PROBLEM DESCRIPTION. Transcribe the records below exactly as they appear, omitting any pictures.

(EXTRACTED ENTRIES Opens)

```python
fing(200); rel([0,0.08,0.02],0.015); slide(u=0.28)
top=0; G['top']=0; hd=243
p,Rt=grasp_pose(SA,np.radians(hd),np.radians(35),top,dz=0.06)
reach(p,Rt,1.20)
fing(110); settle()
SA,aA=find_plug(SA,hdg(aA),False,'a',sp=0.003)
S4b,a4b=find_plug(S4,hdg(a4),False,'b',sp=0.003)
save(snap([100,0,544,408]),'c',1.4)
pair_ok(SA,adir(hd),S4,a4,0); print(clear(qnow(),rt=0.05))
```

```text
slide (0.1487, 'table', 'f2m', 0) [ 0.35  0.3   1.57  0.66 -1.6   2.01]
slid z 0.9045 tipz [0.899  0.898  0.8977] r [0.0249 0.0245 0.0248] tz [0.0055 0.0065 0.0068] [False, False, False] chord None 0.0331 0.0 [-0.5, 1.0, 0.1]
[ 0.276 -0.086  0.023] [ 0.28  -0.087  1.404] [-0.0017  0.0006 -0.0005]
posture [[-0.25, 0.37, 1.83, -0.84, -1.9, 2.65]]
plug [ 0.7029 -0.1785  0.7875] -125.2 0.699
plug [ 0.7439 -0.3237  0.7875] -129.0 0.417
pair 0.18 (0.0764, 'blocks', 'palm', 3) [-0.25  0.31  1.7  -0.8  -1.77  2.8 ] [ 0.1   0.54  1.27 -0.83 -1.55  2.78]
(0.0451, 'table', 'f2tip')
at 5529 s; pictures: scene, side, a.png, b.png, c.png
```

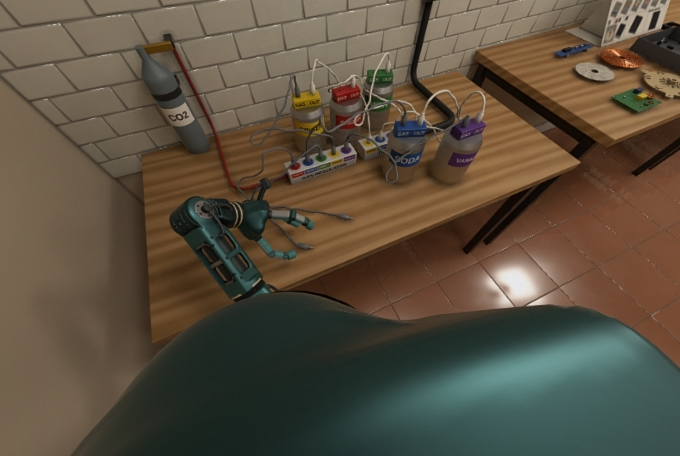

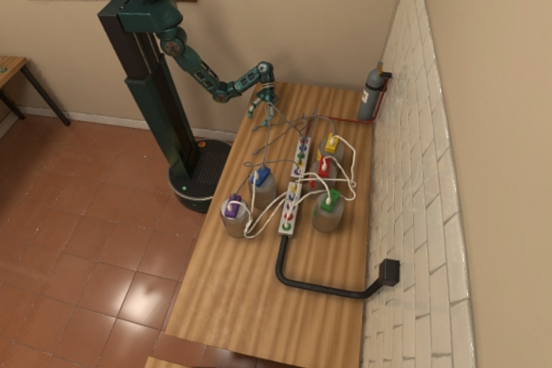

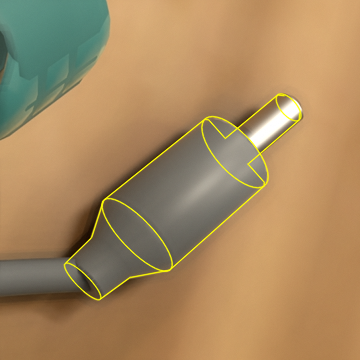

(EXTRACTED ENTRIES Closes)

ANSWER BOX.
```python
fing(200); rel([0,0.08,0.02],0.015); slide(u=0.28)
top=0; G['top']=0; hd=243
p,Rt=grasp_pose(SA,np.radians(hd),np.radians(35),top,dz=0.06)
reach(p,Rt,1.20)
fing(110); settle()
SA,aA=find_plug(SA,hdg(aA),False,'a',sp=0.003)
S4b,a4b=find_plug(S4,hdg(a4),False,'b',sp=0.003)
save(snap([100,0,544,408]),'c',1.4)
pair_ok(SA,adir(hd),S4,a4,0); print(clear(qnow(),rt=0.05))
```

```text
slide (0.1487, 'table', 'f2m', 0) [ 0.35  0.3   1.57  0.66 -1.6   2.01]
slid z 0.9045 tipz [0.899  0.898  0.8977] r [0.0249 0.0245 0.0248] tz [0.0055 0.0065 0.0068] [False, False, False] chord None 0.0331 0.0 [-0.5, 1.0, 0.1]
[ 0.276 -0.086  0.023] [ 0.28  -0.087  1.404] [-0.0017  0.0006 -0.0005]
posture [[-0.25, 0.37, 1.83, -0.84, -1.9, 2.65]]
plug [ 0.7029 -0.1785  0.7875] -125.2 0.699
plug [ 0.7439 -0.3237  0.7875] -129.0 0.417
pair 0.18 (0.0764, 'blocks', 'palm', 3) [-0.25  0.31  1.7  -0.8  -1.77  2.8 ] [ 0.1   0.54  1.27 -0.83 -1.55  2.78]
(0.0451, 'table', 'f2tip')
at 5529 s; pictures: scene, side, a.png, b.png, c.png
```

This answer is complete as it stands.